Substance Use Treatment
“The only person you are destined to become is the person you decide to be.” – Ralph Waldo Emerson
Statistics are bleak: SAMHSA’s 2020 National Survey on Drug Use and Health reports that approximately 19.3 million people aged 18 or older had a substance use disorder in the past year.
The terminology can be confusing: addiction, substance abuse, and substance use disorders are terms most commonly used to define, what the American Society of Addiction Medicine, calls addiction:
Addiction is a treatable, chronic medical disease involving complex interactions among brain circuits, genetics, the environment, and an individual’s life experiences. People with addiction use substances or engage in behaviors that become compulsive and often continue despite harmful consequences.

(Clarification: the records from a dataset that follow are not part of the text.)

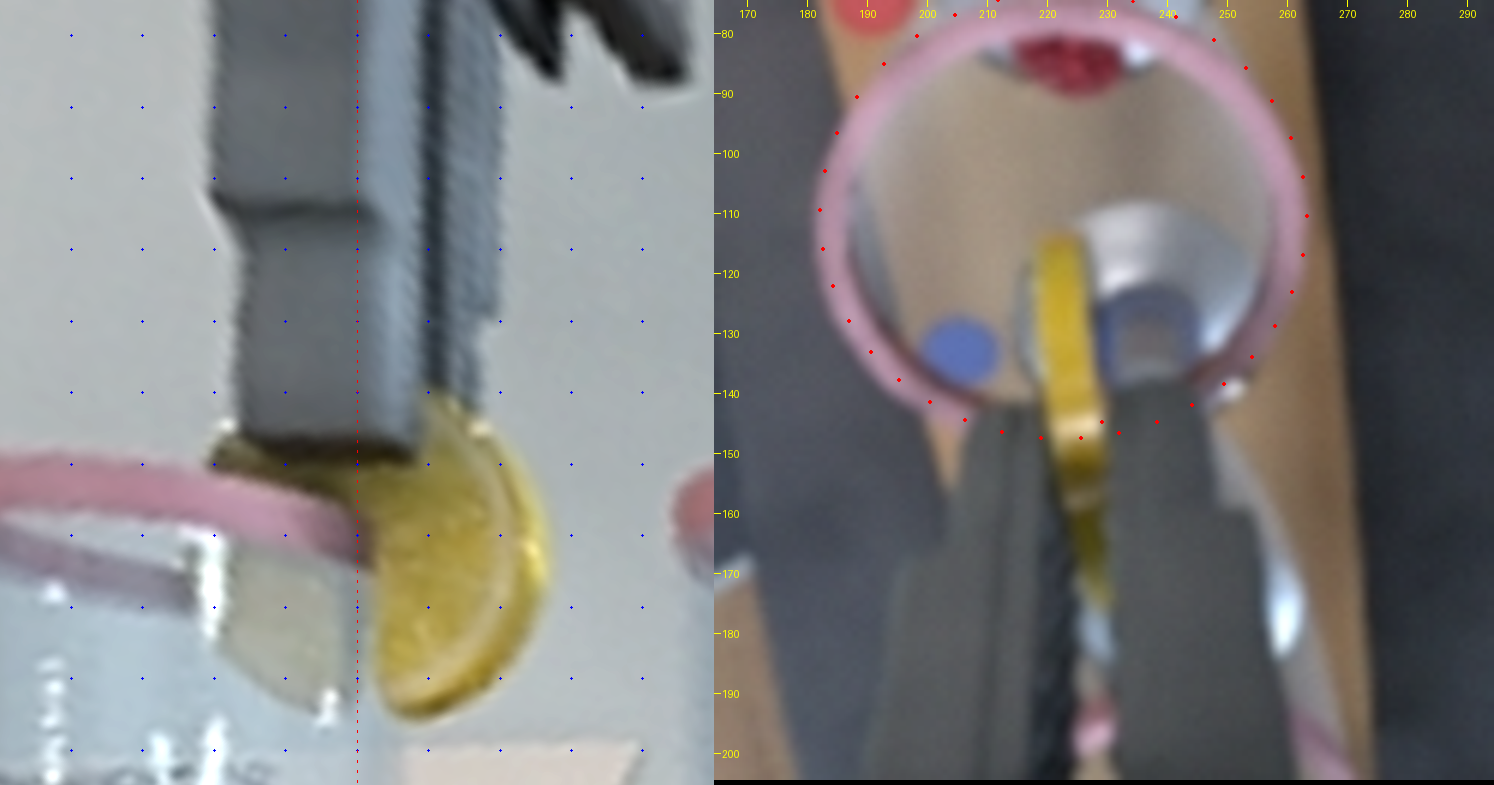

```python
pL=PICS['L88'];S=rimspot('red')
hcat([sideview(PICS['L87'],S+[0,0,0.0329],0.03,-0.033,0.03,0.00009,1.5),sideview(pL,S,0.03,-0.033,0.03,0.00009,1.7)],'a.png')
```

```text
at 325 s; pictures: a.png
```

Drugfree.org continues by explaining:
The disease model of addiction
Addiction is defined as a disease by most medical associations, including the American Medical Association and the American Society of Addiction Medicine.
Like diabetes, cancer, and heart disease, addiction is caused by a combination of behavioral, psychological, environmental and biological factors. Genetic risk factors account for about half of the likelihood that an individual will develop addiction.

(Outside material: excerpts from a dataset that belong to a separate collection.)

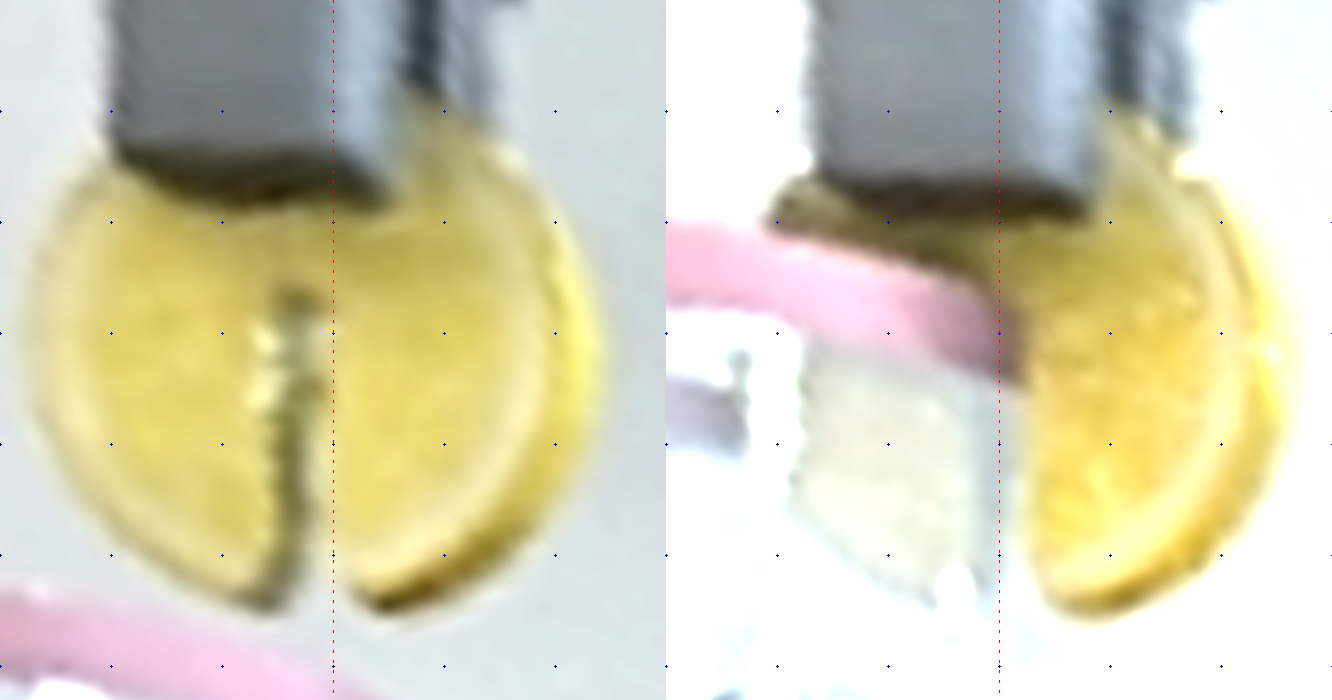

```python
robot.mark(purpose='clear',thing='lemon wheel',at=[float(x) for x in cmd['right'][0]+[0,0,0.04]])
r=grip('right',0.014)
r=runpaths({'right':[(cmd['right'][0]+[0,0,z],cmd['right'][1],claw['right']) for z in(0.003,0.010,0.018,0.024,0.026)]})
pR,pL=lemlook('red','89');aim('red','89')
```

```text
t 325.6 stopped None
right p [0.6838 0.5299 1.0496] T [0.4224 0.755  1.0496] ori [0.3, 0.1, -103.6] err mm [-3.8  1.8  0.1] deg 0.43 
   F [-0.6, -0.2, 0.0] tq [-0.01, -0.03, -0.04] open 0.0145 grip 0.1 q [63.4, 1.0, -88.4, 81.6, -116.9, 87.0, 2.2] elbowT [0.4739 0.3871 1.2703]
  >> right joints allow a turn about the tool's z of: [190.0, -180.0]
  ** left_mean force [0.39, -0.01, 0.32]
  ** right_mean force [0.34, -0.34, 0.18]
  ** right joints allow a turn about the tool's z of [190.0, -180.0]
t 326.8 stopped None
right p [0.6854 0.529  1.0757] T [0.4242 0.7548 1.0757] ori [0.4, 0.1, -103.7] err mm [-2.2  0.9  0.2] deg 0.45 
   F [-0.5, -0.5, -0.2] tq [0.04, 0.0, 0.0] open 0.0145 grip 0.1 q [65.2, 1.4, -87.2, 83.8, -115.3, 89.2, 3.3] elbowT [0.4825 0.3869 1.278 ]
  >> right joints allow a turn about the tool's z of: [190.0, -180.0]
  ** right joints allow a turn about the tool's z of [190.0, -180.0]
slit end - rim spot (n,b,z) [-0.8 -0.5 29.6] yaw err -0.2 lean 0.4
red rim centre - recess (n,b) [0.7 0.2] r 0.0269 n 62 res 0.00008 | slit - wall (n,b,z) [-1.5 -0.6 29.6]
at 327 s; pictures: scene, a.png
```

Addiction involves changes in the functioning of the brain and body due to persistent use of nicotine, alcohol and/or other substances.
Read more about the brain addiction connection here.

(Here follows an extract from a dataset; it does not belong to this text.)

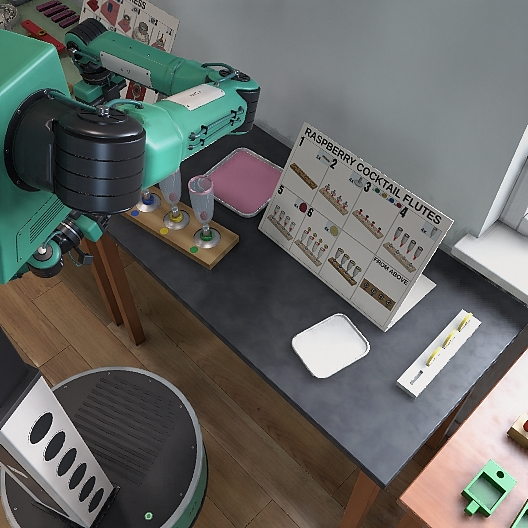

The consequences of untreated addiction often include other physical and mental health disorders that require medical attention. If left untreated over time, addiction becomes more severe, disabling, and life-threatening.
Treatment for addiction and substance use disorders
As disheartening as it may be to recognize that the condition persists in a loved one, friend, or oneself, there is a silver lining in this cloud: prevention efforts and treatment approaches for addiction are generally as successful as those for other chronic diseases.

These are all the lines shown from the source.